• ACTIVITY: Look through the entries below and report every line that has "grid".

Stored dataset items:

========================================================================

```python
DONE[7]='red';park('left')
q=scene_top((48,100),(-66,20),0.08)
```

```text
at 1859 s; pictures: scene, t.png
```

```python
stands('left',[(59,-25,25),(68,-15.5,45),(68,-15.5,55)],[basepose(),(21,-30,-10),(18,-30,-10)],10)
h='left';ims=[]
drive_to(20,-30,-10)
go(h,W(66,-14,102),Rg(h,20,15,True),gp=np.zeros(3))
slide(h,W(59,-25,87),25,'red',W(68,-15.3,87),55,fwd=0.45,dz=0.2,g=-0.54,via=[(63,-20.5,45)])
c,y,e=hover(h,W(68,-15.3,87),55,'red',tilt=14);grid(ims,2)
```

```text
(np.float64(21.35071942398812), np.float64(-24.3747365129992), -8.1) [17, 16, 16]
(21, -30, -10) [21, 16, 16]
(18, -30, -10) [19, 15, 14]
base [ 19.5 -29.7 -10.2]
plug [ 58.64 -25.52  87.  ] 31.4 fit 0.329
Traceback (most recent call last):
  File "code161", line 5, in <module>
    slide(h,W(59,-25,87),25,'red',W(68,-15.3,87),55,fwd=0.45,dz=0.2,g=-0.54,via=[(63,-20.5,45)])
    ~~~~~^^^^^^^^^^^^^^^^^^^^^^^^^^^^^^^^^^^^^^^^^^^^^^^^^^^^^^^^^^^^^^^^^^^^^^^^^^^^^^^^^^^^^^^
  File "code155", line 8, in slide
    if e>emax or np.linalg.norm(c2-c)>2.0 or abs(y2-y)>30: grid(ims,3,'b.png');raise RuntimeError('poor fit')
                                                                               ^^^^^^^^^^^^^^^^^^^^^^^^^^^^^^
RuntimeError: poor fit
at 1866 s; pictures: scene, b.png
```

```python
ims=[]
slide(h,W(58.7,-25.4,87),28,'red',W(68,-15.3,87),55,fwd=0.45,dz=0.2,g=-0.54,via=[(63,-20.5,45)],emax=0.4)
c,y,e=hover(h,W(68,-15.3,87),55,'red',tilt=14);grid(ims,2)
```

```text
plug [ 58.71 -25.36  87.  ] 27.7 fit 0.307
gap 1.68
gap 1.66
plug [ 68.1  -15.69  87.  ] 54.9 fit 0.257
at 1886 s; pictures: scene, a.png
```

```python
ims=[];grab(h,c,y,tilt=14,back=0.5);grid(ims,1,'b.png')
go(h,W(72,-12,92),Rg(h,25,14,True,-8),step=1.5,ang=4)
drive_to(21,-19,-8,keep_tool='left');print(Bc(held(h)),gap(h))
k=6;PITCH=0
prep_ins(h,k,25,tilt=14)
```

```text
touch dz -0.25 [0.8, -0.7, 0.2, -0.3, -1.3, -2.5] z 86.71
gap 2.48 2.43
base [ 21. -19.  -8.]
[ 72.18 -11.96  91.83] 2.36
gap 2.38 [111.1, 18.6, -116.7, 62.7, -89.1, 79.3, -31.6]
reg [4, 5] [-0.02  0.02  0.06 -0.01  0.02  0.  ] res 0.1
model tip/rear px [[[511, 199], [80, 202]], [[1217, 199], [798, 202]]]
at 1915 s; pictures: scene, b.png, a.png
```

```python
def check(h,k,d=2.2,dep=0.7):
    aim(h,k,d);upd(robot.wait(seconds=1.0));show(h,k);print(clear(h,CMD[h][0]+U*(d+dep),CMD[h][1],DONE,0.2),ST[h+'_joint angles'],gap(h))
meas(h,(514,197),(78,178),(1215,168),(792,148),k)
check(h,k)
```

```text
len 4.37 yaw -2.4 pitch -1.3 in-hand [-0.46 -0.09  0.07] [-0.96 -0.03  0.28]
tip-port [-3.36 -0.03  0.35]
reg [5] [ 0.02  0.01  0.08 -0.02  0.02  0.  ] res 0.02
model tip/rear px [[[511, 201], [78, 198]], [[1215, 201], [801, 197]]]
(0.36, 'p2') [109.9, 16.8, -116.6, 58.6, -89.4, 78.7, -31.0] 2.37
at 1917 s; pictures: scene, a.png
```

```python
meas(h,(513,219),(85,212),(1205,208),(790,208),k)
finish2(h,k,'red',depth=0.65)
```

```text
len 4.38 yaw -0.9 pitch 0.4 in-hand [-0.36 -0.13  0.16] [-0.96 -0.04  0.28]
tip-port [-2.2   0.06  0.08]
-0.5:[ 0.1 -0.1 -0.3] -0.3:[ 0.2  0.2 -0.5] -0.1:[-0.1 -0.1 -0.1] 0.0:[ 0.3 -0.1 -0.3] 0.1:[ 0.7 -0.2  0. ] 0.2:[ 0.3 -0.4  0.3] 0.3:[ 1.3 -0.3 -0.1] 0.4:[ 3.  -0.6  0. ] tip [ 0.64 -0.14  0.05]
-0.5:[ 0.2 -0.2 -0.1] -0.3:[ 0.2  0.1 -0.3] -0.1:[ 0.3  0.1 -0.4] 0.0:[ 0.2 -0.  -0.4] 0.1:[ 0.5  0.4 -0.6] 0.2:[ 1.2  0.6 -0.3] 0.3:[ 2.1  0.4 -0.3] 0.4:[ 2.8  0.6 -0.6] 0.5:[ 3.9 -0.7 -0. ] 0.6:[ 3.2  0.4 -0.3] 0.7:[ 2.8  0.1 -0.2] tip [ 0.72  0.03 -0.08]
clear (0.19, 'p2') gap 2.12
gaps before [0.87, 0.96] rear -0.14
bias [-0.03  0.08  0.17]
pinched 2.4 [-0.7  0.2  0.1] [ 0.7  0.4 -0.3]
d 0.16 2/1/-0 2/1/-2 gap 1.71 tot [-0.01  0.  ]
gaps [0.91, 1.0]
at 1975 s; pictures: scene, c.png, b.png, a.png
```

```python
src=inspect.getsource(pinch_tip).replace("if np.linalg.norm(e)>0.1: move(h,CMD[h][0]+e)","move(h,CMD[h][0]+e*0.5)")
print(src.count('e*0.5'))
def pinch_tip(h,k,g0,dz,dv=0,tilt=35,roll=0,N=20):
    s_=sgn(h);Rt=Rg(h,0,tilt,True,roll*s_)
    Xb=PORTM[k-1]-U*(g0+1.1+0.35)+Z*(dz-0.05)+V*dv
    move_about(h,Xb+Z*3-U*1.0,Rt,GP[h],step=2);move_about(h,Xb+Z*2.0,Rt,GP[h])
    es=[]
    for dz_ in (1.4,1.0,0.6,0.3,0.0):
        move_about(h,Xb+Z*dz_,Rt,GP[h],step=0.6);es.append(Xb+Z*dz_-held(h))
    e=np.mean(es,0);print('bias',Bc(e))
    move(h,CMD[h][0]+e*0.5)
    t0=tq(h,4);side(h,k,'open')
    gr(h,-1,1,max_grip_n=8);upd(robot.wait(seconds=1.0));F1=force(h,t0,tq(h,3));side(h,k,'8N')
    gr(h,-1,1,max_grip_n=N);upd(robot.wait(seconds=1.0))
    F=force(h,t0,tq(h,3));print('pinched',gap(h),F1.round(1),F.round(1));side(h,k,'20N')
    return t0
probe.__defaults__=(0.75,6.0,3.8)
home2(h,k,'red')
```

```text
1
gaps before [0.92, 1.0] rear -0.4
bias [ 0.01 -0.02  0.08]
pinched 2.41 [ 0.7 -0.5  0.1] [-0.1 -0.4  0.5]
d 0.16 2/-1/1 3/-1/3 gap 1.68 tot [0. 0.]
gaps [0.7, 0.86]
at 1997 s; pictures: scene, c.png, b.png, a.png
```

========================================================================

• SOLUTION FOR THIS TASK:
c,y,e=hover(h,W(68,-15.3,87),55,'red',tilt=14);grid(ims,2)
    if e>emax or np.linalg.norm(c2-c)>2.0 or abs(y2-y)>30: grid(ims,3,'b.png');raise RuntimeError('poor fit')
c,y,e=hover(h,W(68,-15.3,87),55,'red',tilt=14);grid(ims,2)
ims=[];grab(h,c,y,tilt=14,back=0.5);grid(ims,1,'b.png')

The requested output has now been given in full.